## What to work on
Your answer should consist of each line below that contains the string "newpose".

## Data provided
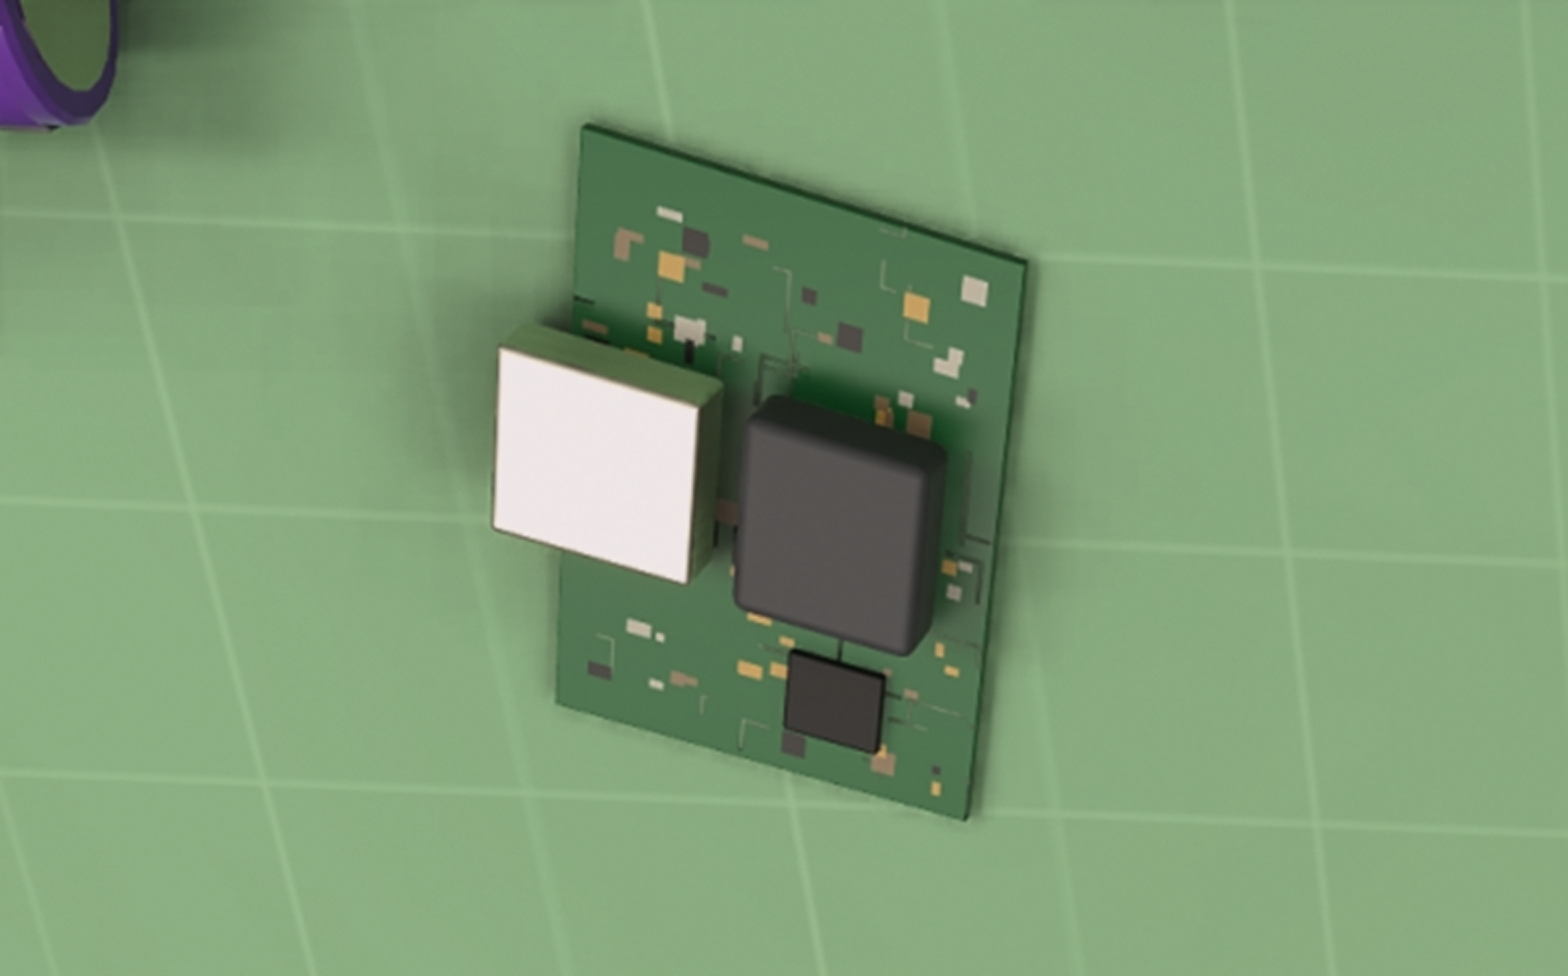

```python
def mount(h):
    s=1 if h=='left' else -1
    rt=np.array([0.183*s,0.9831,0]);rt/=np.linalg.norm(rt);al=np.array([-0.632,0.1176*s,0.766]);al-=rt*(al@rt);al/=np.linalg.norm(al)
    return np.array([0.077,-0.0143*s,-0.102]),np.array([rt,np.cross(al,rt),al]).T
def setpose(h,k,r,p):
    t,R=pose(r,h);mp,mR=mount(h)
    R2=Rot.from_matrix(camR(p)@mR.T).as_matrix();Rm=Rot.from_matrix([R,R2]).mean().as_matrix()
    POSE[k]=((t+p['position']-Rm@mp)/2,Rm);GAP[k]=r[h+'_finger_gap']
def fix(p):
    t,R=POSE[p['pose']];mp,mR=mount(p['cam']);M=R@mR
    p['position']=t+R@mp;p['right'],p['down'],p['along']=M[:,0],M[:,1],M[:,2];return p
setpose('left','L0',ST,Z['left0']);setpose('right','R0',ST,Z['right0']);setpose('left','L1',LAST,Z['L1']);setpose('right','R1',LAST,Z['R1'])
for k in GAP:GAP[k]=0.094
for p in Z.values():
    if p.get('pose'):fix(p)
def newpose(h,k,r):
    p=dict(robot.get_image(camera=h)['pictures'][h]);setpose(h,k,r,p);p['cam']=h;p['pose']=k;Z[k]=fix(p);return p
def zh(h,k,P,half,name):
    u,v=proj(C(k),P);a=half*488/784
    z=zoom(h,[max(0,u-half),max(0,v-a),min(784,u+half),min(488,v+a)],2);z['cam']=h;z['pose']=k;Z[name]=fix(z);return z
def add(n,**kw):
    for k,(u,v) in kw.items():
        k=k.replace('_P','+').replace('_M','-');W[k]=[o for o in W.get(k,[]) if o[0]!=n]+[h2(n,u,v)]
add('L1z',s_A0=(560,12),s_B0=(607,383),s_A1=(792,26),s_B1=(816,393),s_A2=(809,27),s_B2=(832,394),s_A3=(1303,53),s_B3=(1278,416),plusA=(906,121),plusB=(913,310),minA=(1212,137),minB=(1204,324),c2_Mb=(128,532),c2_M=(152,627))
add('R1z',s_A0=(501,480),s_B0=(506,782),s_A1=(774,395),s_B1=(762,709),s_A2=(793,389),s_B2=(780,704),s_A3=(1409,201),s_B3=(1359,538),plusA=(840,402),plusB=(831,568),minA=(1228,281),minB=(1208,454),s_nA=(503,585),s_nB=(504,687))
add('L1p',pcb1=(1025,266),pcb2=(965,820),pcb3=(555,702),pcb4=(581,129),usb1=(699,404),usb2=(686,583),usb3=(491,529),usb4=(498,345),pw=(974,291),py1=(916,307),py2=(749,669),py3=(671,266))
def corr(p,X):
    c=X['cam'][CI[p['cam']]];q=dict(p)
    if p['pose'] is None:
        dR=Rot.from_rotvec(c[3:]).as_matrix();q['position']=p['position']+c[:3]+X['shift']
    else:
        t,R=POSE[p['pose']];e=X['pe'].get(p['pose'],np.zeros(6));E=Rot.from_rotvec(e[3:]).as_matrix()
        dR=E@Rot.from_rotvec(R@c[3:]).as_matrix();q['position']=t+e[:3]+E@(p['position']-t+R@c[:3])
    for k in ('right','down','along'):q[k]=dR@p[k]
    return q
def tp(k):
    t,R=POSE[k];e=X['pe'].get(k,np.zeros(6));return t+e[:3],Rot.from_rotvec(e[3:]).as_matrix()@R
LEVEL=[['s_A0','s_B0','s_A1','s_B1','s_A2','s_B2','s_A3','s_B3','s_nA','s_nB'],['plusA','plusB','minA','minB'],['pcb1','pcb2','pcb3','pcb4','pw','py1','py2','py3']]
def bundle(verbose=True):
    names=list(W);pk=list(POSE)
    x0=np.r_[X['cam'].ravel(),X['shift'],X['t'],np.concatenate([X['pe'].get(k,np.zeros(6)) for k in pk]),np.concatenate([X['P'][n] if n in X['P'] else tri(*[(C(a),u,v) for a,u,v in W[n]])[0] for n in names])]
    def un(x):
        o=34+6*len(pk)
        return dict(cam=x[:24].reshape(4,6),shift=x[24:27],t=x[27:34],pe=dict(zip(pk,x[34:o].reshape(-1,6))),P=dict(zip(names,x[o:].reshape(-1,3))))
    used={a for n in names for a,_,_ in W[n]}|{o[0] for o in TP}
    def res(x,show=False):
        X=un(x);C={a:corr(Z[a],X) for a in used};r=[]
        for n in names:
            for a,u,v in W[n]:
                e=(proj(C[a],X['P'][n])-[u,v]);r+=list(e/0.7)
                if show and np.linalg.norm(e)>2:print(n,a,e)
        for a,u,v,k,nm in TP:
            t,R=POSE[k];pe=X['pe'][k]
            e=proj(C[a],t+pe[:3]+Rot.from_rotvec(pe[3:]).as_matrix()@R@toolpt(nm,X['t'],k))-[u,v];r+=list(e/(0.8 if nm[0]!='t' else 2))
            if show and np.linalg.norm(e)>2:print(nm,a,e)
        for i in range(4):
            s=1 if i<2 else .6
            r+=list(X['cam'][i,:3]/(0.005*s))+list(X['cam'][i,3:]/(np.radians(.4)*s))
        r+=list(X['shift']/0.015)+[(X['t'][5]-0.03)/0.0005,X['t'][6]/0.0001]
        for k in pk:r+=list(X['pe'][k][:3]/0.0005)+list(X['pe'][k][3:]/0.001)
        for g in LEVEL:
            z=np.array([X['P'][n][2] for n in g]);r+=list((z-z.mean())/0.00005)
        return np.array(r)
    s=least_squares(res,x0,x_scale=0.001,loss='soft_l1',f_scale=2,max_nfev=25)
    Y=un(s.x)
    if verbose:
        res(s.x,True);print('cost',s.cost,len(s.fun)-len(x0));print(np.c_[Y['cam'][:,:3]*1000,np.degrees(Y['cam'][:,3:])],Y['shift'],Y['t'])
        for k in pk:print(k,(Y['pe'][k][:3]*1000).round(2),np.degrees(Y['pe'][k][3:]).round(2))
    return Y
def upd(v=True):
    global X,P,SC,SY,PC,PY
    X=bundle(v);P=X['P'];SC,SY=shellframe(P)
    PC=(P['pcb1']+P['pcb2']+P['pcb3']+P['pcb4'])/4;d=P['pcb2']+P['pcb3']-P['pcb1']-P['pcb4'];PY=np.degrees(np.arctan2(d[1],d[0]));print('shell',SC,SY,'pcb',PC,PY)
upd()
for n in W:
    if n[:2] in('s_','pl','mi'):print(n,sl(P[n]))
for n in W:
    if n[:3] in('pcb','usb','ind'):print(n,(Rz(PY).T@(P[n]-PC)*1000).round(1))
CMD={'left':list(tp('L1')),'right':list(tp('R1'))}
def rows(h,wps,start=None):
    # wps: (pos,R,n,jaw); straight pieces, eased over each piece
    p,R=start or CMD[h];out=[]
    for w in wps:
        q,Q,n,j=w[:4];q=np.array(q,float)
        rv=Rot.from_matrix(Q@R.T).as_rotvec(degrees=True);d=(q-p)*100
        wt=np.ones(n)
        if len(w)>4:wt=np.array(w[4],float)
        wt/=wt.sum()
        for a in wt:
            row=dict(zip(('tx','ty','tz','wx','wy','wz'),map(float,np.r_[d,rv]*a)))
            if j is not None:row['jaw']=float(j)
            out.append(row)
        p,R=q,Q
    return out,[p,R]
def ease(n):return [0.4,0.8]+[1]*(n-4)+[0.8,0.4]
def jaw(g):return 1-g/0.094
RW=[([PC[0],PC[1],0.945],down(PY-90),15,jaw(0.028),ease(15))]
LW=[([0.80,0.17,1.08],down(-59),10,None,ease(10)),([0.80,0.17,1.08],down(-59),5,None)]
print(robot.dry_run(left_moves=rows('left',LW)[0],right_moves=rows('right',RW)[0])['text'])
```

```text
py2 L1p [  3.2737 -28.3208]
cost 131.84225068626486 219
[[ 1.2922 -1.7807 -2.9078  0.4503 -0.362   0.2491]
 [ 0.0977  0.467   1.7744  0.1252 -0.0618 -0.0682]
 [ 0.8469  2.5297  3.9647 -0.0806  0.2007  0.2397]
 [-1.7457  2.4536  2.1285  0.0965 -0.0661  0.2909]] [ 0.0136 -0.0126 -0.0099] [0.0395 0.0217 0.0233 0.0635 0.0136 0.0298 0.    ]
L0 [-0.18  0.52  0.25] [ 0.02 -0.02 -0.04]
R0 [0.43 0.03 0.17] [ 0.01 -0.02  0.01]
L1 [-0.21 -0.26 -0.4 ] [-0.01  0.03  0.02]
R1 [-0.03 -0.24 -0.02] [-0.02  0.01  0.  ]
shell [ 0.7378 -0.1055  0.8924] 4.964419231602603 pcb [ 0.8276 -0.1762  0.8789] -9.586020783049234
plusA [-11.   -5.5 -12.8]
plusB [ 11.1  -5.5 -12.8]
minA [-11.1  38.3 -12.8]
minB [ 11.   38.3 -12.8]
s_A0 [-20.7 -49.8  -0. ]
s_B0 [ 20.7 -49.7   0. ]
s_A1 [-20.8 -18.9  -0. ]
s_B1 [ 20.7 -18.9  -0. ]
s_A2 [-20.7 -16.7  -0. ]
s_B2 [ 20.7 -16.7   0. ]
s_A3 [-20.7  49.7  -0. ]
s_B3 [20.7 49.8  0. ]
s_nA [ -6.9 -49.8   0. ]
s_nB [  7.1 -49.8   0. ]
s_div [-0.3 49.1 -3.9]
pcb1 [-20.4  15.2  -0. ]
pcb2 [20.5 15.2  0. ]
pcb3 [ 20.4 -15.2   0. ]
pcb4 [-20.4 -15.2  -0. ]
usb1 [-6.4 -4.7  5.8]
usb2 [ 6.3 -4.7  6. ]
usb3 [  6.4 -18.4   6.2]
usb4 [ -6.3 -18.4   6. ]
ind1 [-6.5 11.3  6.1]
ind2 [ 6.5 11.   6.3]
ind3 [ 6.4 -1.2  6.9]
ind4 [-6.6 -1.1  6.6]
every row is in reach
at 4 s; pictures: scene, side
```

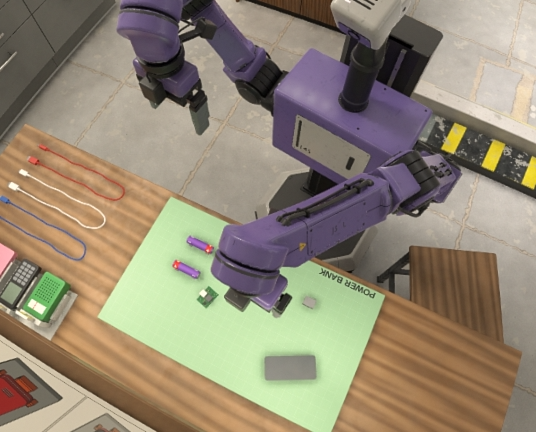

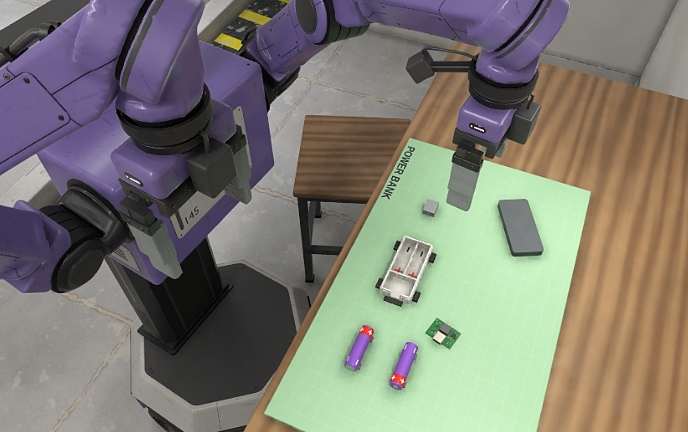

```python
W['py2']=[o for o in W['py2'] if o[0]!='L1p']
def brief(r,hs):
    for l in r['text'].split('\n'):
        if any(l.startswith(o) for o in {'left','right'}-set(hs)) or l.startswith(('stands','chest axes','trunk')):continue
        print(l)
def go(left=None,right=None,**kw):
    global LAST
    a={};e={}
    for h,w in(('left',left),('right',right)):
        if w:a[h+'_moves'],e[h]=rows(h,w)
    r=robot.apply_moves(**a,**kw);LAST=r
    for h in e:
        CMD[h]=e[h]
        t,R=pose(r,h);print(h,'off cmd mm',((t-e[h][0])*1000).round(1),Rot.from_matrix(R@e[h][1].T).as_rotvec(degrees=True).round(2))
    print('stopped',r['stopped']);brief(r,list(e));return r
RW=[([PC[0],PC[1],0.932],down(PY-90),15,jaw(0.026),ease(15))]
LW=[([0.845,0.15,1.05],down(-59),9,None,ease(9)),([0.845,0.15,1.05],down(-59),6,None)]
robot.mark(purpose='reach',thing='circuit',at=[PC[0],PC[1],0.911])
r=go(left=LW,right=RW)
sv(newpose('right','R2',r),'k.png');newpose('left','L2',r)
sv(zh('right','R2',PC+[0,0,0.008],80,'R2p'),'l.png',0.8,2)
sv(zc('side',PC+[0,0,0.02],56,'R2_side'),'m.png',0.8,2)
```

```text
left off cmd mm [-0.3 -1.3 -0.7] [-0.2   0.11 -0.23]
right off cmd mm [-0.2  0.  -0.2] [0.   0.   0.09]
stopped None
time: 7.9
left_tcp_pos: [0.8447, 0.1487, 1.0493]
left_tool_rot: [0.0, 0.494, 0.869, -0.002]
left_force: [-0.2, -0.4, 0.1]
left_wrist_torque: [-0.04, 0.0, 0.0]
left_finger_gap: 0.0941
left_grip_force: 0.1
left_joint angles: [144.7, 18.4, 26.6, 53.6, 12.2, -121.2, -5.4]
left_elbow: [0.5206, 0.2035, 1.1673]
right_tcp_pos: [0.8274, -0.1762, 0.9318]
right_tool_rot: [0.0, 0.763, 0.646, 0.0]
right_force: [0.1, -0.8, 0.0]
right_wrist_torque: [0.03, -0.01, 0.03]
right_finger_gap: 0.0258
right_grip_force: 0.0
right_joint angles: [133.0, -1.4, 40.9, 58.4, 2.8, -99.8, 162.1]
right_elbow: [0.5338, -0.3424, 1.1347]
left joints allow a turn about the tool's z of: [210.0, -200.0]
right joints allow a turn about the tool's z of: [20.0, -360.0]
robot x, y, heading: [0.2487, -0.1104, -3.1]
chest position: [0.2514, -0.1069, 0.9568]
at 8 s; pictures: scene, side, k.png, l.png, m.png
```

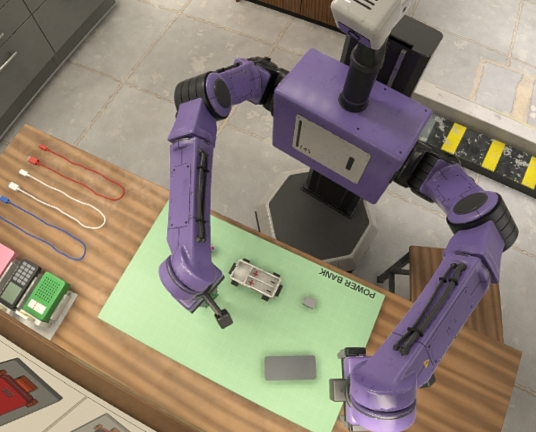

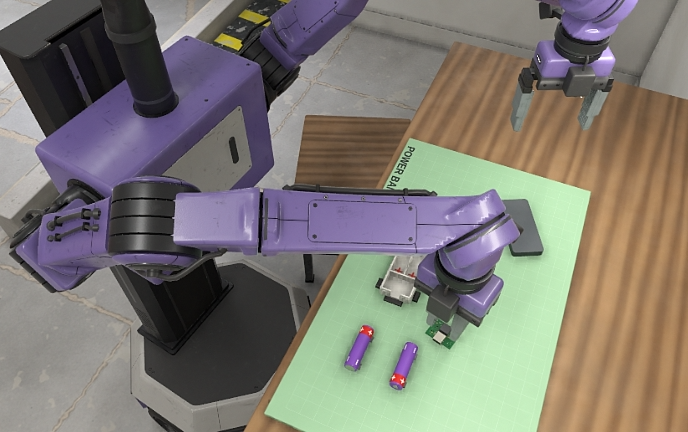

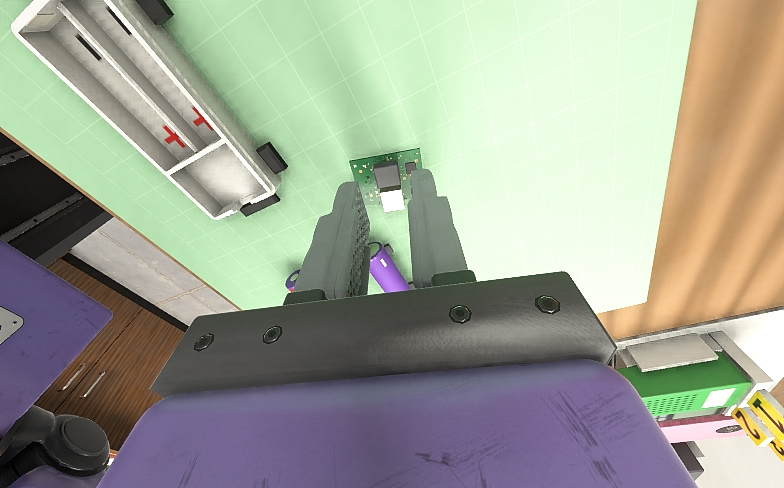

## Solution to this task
def newpose(h,k,r):
sv(newpose('right','R2',r),'k.png');newpose('left','L2',r)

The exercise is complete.